Для интеллигентской среды, в особенности для гуманитариев, характерны такие явления, как рефлексия над словом, намеренное его искажение, обыгрывание его звукового состава, внутренней формы, связей с другими словами, словесные каламбуры - иначе говоря, языковая игра во всех ее обличьях. Исследователи русской разговорной речи квалифицируют языковую игру, разнообразные способы обыгрывания формы высказывания как одну из характерных черт непринужденного общения в интеллигентской среде и приводят многочисленные и разнообразные примеры такой игры, основанные на искажении фонетического облика слова, его морфолого-словообразовательной структуры, на сознательном нарушении правил сочетаемости слов друг с другом, на совмещении в одном высказывании стилистически несовместимых слов: тюлипанчики, кинижечки, ужастно, конкректно, румочки, мармалад; лясочек, мядаль, лямон; лизарюция, лисипед, брульянт; докýмент, прóцент, пущай, сидю, хочете; У нее двое детей, а у меня один деть; - Вот наши апартаменты (вводя собеседника в более чем скромное жилище); - Завтра у них какое-то муроприятие; - Старухи на завалинке симпозиум устроили.
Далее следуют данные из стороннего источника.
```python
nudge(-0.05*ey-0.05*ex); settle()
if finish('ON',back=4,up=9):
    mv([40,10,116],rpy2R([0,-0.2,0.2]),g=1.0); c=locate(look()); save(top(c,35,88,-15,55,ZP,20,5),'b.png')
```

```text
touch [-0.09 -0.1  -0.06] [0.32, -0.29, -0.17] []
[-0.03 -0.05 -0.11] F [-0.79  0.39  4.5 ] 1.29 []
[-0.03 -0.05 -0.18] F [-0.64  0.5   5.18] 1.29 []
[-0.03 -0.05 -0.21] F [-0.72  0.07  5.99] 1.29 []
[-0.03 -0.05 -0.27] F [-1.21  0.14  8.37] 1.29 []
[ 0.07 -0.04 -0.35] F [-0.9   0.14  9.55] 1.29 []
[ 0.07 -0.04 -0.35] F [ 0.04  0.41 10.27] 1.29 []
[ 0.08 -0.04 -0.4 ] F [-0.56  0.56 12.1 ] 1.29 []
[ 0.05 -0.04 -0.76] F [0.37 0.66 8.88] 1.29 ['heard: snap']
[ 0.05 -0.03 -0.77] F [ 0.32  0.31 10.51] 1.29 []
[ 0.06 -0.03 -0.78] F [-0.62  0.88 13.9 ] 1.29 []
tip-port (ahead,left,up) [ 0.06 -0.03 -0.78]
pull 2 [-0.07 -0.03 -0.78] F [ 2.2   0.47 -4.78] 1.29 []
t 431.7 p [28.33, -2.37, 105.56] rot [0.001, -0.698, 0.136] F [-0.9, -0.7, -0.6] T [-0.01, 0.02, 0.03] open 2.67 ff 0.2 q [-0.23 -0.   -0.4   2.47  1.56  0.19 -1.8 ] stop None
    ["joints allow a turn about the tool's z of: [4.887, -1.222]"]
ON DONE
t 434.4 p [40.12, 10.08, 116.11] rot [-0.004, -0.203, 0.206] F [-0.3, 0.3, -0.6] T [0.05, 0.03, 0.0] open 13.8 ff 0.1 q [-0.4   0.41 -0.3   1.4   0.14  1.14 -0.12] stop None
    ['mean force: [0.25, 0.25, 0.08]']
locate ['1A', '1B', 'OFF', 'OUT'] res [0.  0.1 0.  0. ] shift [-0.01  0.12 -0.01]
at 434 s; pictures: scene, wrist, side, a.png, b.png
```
Одним из наиболее распространенных видов языковой игры являются шутки, основанные на искажении или распространении известных фразеологизмов и литературных цитат: работать не прикладая рук (вместо: не покладая), гнать каленой метлой (из: каленым железом и новая метла); В этом деле он съел не одну собаку; Что-то я не в шутку занемог; Ну, что - бум меняться дежурствами? (бум меняться - из эстрадной миниатюры в исполнении Аркадия Райкина); А у нас с собой было (с этими словами говорящий достает из портфеля чистую бумагу, сама же эта фраза - из рассказа М. Жванецкого и подразумевает наличие у собеседников спиртного); - У них то и дело воду отключают. - Зато сухо (вторая реплика - из известной телевизионной рекламы детских памперсов).